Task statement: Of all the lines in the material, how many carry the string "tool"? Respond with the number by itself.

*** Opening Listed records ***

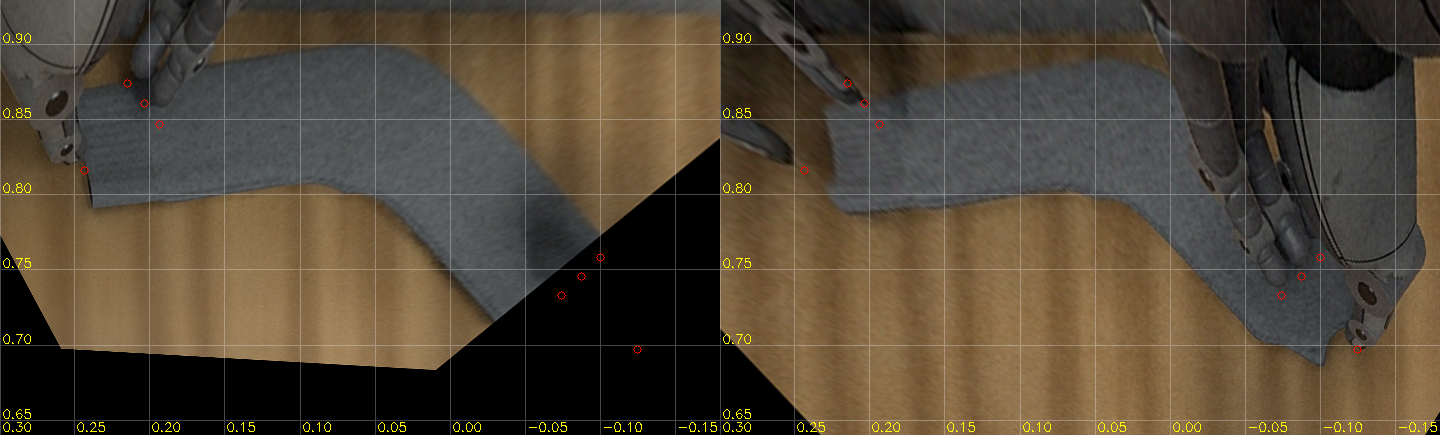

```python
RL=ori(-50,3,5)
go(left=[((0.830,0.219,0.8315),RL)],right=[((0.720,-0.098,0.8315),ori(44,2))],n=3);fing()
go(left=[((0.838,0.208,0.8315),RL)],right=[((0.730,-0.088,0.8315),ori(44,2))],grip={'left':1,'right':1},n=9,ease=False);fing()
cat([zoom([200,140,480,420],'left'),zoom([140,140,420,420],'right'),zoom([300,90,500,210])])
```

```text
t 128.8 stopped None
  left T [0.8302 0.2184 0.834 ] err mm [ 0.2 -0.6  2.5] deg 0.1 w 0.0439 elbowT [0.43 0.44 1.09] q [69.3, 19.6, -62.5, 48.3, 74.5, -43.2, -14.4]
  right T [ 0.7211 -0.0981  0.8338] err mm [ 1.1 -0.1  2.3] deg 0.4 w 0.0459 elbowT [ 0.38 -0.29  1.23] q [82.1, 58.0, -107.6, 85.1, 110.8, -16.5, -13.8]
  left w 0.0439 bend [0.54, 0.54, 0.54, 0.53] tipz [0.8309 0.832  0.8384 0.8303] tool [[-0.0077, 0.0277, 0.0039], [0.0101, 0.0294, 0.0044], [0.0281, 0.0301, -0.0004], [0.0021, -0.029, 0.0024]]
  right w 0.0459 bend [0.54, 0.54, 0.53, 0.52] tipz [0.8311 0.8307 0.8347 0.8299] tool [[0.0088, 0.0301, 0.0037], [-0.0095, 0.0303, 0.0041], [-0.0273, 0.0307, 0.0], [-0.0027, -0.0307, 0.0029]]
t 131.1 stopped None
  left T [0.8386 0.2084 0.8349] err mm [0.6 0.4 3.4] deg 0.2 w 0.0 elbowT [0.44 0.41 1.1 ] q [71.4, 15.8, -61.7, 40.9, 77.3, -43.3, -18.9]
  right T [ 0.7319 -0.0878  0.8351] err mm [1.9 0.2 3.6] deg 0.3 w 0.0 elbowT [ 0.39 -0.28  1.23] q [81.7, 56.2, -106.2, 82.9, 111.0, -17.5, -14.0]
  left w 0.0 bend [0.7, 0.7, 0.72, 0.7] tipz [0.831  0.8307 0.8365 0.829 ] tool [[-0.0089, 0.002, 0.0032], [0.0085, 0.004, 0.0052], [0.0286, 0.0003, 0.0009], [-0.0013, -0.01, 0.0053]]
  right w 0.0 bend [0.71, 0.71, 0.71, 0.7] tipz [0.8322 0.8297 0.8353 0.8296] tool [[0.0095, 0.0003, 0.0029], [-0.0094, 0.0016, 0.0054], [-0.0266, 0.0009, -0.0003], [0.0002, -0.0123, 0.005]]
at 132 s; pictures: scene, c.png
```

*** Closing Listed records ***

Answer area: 4